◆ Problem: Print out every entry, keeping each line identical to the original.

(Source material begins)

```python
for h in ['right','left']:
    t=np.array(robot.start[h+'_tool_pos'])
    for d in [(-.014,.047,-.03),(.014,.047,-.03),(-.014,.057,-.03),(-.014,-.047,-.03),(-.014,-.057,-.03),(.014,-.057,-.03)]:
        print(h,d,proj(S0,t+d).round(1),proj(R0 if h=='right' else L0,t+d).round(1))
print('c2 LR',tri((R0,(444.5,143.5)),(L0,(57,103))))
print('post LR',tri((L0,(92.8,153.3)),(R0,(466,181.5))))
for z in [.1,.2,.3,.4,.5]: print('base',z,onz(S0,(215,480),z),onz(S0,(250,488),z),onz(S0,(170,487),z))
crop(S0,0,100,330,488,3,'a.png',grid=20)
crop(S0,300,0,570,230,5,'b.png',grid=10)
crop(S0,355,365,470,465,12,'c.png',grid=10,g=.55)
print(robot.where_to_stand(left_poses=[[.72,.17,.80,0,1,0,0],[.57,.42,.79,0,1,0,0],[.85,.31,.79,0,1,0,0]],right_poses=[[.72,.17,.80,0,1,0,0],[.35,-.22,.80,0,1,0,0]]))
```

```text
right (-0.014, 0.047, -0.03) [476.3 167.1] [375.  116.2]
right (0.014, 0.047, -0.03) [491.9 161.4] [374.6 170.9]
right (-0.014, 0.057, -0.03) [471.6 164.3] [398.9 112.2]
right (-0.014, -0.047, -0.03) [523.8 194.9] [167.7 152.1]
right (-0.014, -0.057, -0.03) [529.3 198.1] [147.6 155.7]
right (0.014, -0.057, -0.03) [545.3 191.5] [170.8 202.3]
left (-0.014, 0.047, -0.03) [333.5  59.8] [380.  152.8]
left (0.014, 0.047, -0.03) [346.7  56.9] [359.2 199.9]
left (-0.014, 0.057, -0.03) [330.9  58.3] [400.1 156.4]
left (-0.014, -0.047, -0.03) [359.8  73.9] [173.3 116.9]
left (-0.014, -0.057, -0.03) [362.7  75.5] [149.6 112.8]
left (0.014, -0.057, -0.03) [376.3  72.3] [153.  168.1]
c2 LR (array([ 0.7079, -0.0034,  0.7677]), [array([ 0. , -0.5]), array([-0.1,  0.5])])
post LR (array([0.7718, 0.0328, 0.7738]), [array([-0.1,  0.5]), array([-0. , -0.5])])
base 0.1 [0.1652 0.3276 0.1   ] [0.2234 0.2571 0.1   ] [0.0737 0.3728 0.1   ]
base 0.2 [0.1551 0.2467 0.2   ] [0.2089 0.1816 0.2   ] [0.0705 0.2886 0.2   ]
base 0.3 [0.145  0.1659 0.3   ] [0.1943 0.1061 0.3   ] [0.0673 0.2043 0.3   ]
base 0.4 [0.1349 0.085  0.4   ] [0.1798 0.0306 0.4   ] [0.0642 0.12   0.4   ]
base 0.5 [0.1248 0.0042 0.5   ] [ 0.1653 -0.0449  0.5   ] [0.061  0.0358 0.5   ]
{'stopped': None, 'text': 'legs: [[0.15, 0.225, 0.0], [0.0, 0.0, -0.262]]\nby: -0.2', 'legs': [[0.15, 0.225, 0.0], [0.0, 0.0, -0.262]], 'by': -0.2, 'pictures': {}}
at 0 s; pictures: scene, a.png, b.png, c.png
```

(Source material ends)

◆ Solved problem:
```python
for h in ['right','left']:
    t=np.array(robot.start[h+'_tool_pos'])
    for d in [(-.014,.047,-.03),(.014,.047,-.03),(-.014,.057,-.03),(-.014,-.047,-.03),(-.014,-.057,-.03),(.014,-.057,-.03)]:
        print(h,d,proj(S0,t+d).round(1),proj(R0 if h=='right' else L0,t+d).round(1))
print('c2 LR',tri((R0,(444.5,143.5)),(L0,(57,103))))
print('post LR',tri((L0,(92.8,153.3)),(R0,(466,181.5))))
for z in [.1,.2,.3,.4,.5]: print('base',z,onz(S0,(215,480),z),onz(S0,(250,488),z),onz(S0,(170,487),z))
crop(S0,0,100,330,488,3,'a.png',grid=20)
crop(S0,300,0,570,230,5,'b.png',grid=10)
crop(S0,355,365,470,465,12,'c.png',grid=10,g=.55)
print(robot.where_to_stand(left_poses=[[.72,.17,.80,0,1,0,0],[.57,.42,.79,0,1,0,0],[.85,.31,.79,0,1,0,0]],right_poses=[[.72,.17,.80,0,1,0,0],[.35,-.22,.80,0,1,0,0]]))
```

```text
right (-0.014, 0.047, -0.03) [476.3 167.1] [375.  116.2]
right (0.014, 0.047, -0.03) [491.9 161.4] [374.6 170.9]
right (-0.014, 0.057, -0.03) [471.6 164.3] [398.9 112.2]
right (-0.014, -0.047, -0.03) [523.8 194.9] [167.7 152.1]
right (-0.014, -0.057, -0.03) [529.3 198.1] [147.6 155.7]
right (0.014, -0.057, -0.03) [545.3 191.5] [170.8 202.3]
left (-0.014, 0.047, -0.03) [333.5  59.8] [380.  152.8]
left (0.014, 0.047, -0.03) [346.7  56.9] [359.2 199.9]
left (-0.014, 0.057, -0.03) [330.9  58.3] [400.1 156.4]
left (-0.014, -0.047, -0.03) [359.8  73.9] [173.3 116.9]
left (-0.014, -0.057, -0.03) [362.7  75.5] [149.6 112.8]
left (0.014, -0.057, -0.03) [376.3  72.3] [153.  168.1]
c2 LR (array([ 0.7079, -0.0034,  0.7677]), [array([ 0. , -0.5]), array([-0.1,  0.5])])
post LR (array([0.7718, 0.0328, 0.7738]), [array([-0.1,  0.5]), array([-0. , -0.5])])
base 0.1 [0.1652 0.3276 0.1   ] [0.2234 0.2571 0.1   ] [0.0737 0.3728 0.1   ]
base 0.2 [0.1551 0.2467 0.2   ] [0.2089 0.1816 0.2   ] [0.0705 0.2886 0.2   ]
base 0.3 [0.145  0.1659 0.3   ] [0.1943 0.1061 0.3   ] [0.0673 0.2043 0.3   ]
base 0.4 [0.1349 0.085  0.4   ] [0.1798 0.0306 0.4   ] [0.0642 0.12   0.4   ]
base 0.5 [0.1248 0.0042 0.5   ] [ 0.1653 -0.0449  0.5   ] [0.061  0.0358 0.5   ]
{'stopped': None, 'text': 'legs: [[0.15, 0.225, 0.0], [0.0, 0.0, -0.262]]\nby: -0.2', 'legs': [[0.15, 0.225, 0.0], [0.0, 0.0, -0.262]], 'by': -0.2, 'pictures': {}}
at 0 s; pictures: scene, a.png, b.png, c.png
```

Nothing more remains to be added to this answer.